A síndrome de Bernard-Soulier (SBS) caracteriza-se por um raro distúrbio plaquetário, com prevalência estimada em menos de 1 caso em 1 milhão de nascidos vivos. É uma doença autossômica recessiva com presença de plaquetas gigantes e trombocitopenia. O quadro clínico é caracterizado por sangramento mucocutâneo, porém, pode ocorrer sangramento com risco de vida e necessitar de transfusões de plaquetas. Devido à raridade deste distúrbio, relatou-se o caso clínico de uma paciente com diagnóstico ainda na infância.
Relato de casoPaciente feminino, 6 anos, com história de gengivorragia intensa em setembro de 2023, tendo procurado atendimento médico na sua cidade de origem onde realizou hemograma que evidenciou plaquetas de 49.000/mm³. Nos dias subsequentes, os índices plaquetários estavam ainda mais baixos, chegando a 22.000/mm³. Para melhor investigação do caso e acesso a serviço especializado, foi encaminhada para hospital terciário em Fortaleza - CE. Acompanhante refere também que, desde 1 ano de idade, notou que a criança apresentava episódios frequentes de sangramento em pele e mucosas tanto espontâneos como associados a trauma. Durante a investigação, foram realizados mielograma, sorologias, coagulograma e anticorpos para doenças reumatológicas, que foram todos normais.
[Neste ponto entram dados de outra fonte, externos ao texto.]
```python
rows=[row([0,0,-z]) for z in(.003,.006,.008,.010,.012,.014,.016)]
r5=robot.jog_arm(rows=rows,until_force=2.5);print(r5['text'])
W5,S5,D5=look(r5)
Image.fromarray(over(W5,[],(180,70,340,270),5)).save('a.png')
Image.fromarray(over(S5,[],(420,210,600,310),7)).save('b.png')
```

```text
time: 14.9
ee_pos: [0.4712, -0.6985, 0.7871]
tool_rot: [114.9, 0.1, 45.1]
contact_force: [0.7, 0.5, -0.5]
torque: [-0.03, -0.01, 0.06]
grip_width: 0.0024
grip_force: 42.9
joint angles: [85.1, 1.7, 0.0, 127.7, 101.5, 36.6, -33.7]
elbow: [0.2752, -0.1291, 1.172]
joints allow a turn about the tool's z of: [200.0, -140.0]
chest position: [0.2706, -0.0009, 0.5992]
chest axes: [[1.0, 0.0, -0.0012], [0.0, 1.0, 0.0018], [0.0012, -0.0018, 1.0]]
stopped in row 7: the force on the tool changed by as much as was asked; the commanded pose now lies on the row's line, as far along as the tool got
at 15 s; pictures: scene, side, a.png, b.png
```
O quadro de sangramento cessou espontaneamente com conduta expectante. Diante disso, recebeu alta hospitalar com hipótese diagnóstica de trombocitopenia imune (PTI), sendo orientada a manter seguimento ambulatorial. Durante o acompanhamento, realizou hemograma que evidenciou presença de macroplaquetas e, além disso, a equipe médica foi informada sobre haver consanguinidade entre os pais e sobre o histórico paterno de plaquetopenia. Assim, foi aventada hipótese diagnóstica de síndrome de Bernard - Soulier, que foi confirmada por citometria de fluxo do sangue periférico.
DiscussãoA síndrome de Bernard-Soulier é causada por mutações que levam à deficiência do complexo glicoproteico GP-Ib-IX-V na superfície das plaquetas. Esse complexo é crucial para a adesão plaquetária ao endotélio lesado, etapa essencial para a formação do tampão plaquetário. Embora a SBS seja uma doença bem definida, um número significativo de pacientes não é diagnosticado de forma correta precocemente, embora a macrotrombocitopenia seja congênita. Os estudos de agregação plaquetária exibem diminuição na agregação induzida por ristocetina e a avaliação por citometria demonstra a expressão reduzida de CD42b (GPIbα) ou CD42a na superfície plaquetária. As terapias mais frequentemente empregadas são as transfusões de plaquetas em casos mais graves, e a utilização de desmopressina e/ou drogas antifibrinolíticas em casos leves. Por vezes, é necessária a aplicação de fatores e terapias alternativas, seja pela ocorrência de sangramentos intensos ou durante procedimentos cirúrgicos.
ConclusãoDevido a raridade da síndrome de Bernard-Soulier, é importante alertar sobre essa possibilidade diagnóstica entre as etiologias de trombocitopenia a fim de proporcionar um diagnóstico preciso de forma precoce. Isso permitirá a prevenção de sangramentos graves, o preparo do paciente para procedimentos cirúrgicos e o tratamento adequado diante dos quadros hemorrágicos. A formulação de consensos clínicos para o tratamento desta doença ainda é escassa, mas com o maior número de diagnósticos e relatos espera-se a definição de melhores recomendações.